Die einzelnen Songs unterschieden sich live mal mehr und mal weniger von den Albumversionen. "Eugene" etwa spielte Sufjan allein auf der Akutiskgitarre, wodurch sein wunderbar intimer Charakter erhalten blieb. "All of Me Wants All of You" hingegen erhielt eine Adz-mäßigen Elektrobeat, sodass ich es erst erkannte, als der Gesang einsetzte. Im Verlauf spielte er auch einige ältere Songs wie "The Owl and the Tanager", sein vielleicht düsterstes Lied überhaupt, sowie "Vesuvius" und "I Want to Be Well", die den Gigantismus von The Age of Adz aufleben ließen. A propos Gigantismus: Zum Ende spielte die Band "Blue Bucket of Gold", das mit einem etwa 15-minütigen, instrumentalen Outro endete - erschöpfend aber erhebend zugleich.

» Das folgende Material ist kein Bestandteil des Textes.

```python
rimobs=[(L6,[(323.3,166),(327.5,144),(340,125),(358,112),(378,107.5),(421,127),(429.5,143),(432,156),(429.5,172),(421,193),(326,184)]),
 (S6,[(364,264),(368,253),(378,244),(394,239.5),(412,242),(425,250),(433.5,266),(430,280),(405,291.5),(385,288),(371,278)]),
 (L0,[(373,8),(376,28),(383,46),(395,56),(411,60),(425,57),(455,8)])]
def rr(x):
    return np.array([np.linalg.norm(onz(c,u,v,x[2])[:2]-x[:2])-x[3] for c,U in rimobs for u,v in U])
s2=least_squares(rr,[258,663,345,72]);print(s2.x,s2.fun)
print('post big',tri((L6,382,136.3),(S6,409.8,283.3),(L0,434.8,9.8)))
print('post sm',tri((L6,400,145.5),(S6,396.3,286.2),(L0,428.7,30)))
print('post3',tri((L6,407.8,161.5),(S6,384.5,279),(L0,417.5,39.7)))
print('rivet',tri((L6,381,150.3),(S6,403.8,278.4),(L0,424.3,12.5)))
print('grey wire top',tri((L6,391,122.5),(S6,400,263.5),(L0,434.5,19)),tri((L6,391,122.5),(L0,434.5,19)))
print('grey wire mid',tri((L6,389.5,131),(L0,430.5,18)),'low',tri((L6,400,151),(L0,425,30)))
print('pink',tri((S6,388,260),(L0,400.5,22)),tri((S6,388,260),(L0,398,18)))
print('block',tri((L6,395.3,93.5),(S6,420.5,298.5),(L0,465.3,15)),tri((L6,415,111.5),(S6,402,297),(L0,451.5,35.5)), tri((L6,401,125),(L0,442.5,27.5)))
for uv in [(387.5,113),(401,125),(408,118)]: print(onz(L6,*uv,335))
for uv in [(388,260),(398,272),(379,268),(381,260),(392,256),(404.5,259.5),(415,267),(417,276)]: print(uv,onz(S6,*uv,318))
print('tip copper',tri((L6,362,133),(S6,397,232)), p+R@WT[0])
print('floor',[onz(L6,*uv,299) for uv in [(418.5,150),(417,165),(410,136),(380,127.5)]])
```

Nachdem sich das Publikum minutenlang die Hände wund geklatscht hatte, kam die Band schließlich für eine Zugabe zurück. Na gut, zuerst war es nur Sufjan, der wie schon beim letzten Mal "Concerning the UFO Sighting near Highland, Illinois" spielte. Mit der Band gab es "The Dress Looks Nice On You" und "To Be Alone With You" von Seven Swans sowie "John Wayne Gacy Jr." von Illinois, wobei Stevens - der während des eigentlichen Sets kein Wort gesagt hatte - bemerkte, dass es schon komisch sei, nach den ganzen anderen Lieder jetzt ausgerechnet seine "Mörderballade" zu spielen: "It's messed up, but such is life." Den Abschluss bildete, fast schon obligatorisch, "Chicago", diesmal allerdings in der langsamen, sanften Akustikversion. Ich hatte ja ein bisschen auf "I Walked" oder "Casimir Pulaski Day" gehofft, weil sie auch thematisch gut gepasst hätten, aber man kann nicht alles haben.

Machen wir uns nichts vor: Konzerte von Sufjan Stevens sind keine leichte Kost. Aber auch, wenn man sich von den Arrangements oft überwältigt fühlt, zeigt das doch, was für eine Ausnahmekünstler Stevens ist. Die fein ausgearbeiteten Soundcollagen (er bezeichnete die Musiker deswegen auch als "the hardest working band in showbusiness") in Verbindung mit der Licht- und Videoshow sind ein in jeder Hinsicht stimulierendes Erlebnis. Ein Konzert, das den Tod als zentrales Thema hat, und doch voller Leben ist. Ein Triumph.